I allowed myself a smile for the first time in days and brushed my arm across my floury brow. The knot of stress in my stomach unravelled with each sip of wine and the anxiety turned into relief and then excitement. It was as if I had come through the pain of giving birth and was now enjoying the rapture of the other side. Admittedly I hadn’t a clue how I was going to decorate the cakes yet but whether it was just different coloured buttercream or fondant Christmas shapes, I was positive they would be good enough for an office Christmas party in Newcastle. I had just under twenty-four hours to do the icing, which was plenty of time once I had settled on my theme, so I was going to enjoy this moment.

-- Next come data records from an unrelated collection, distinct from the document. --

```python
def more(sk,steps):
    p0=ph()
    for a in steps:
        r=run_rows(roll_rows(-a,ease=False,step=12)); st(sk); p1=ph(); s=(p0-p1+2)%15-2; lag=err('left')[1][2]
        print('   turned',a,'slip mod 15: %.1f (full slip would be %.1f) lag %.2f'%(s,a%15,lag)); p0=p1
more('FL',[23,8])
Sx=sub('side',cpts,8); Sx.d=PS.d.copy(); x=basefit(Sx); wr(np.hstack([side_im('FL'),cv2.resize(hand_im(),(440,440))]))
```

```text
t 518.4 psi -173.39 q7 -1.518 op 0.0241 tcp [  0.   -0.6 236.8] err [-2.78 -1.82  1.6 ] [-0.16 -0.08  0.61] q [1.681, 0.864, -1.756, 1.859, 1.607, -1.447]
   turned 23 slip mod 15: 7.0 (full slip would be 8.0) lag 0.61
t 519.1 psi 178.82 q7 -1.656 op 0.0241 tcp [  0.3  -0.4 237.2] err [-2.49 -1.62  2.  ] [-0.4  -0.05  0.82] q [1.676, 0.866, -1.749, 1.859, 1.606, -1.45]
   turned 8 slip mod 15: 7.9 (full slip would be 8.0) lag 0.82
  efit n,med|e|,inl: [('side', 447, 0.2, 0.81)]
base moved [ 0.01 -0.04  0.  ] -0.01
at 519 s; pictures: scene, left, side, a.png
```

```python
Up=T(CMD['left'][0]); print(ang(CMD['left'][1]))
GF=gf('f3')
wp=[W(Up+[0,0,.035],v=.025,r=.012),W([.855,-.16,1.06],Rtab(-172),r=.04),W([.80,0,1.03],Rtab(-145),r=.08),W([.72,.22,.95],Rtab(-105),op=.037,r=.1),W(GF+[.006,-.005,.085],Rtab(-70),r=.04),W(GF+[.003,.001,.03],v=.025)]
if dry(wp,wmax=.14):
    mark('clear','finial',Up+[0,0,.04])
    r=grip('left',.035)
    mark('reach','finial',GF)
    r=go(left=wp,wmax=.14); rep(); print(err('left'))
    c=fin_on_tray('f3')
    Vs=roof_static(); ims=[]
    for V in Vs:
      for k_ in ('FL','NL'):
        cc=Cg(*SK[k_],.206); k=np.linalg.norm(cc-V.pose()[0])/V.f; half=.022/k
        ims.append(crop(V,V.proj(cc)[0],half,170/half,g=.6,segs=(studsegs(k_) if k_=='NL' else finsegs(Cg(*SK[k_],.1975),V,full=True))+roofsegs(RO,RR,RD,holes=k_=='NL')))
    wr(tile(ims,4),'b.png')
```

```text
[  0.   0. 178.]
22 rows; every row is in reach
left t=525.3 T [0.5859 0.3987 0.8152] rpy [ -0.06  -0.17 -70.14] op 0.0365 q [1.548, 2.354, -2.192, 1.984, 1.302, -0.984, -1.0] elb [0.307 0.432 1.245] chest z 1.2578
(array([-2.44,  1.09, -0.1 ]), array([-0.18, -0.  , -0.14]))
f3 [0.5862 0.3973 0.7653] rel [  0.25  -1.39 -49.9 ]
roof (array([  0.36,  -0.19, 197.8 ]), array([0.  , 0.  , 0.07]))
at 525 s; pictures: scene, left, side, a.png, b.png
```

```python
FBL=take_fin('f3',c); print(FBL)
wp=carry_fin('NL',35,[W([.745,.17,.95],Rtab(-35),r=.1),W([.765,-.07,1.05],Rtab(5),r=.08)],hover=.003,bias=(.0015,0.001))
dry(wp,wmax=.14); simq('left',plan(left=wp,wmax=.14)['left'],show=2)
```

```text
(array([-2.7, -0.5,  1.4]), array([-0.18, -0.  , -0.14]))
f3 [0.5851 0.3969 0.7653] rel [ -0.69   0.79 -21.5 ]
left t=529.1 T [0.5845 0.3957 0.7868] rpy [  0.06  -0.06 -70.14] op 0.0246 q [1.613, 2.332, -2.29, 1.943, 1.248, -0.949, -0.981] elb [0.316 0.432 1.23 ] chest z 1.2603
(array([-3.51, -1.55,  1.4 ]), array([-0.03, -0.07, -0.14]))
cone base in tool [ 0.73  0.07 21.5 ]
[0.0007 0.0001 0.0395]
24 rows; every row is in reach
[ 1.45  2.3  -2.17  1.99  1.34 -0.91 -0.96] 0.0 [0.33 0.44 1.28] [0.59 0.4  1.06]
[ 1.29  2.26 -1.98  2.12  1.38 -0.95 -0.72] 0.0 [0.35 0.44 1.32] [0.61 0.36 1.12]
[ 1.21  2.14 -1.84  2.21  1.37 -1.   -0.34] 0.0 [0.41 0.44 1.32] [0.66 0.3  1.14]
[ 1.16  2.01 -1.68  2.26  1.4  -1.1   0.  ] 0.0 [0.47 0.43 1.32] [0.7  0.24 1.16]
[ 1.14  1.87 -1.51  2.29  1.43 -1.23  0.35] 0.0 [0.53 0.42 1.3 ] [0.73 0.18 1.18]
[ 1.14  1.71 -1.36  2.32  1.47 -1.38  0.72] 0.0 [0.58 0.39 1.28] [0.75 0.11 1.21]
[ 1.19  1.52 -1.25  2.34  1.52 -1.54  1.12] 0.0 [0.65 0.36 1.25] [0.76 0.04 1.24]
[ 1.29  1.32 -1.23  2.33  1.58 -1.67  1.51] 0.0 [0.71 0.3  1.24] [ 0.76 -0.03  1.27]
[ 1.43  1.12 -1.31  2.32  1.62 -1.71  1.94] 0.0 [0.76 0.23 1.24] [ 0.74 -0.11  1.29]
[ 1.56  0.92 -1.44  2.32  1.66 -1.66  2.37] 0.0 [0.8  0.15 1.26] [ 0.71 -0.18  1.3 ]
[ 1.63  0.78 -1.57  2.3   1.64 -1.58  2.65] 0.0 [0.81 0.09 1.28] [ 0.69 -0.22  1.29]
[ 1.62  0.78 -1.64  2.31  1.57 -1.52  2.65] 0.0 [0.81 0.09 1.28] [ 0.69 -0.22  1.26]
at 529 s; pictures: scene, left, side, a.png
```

I was pouring a second glass of wine and listening to the soothing sound of Chris Martin’s voice singing Fix You when my mobile rang. I tracked it down stuck to one of the work surfaces with congealed strawberry jam.
‘Chloe, it’s Zachary here, Zachary Doyle.’
‘I guessed the Doyle part. Hi, Zachary, how are you?’
The sound of his laughter warmed me inside. I wandered to the window seat and sat down, pulling my knees up to my chin.
‘I’m grand, Chloe, thank you and you?’
‘Great. It sounds noisy there, where are you?’
He groaned as if he was lifting a heavy object.
‘Oh I’m sorry I haven’t been in touch but honestly this event has swamped my time I have to say and despite our best endeavours, it’s still a bit chaotic here. We’re just putting the final touches to the party room.’
‘Blowing up balloons, decorating the tree?’ I laughed.
He paused.
‘Yes, something like that. In fact the tree nearly didn’t make it over from Norway, something about it being too big for the ship but Hurley got on the blower and sorted out that drama thank God.’
Too big for the boat? Were they bringing it from Norway in a dinghy?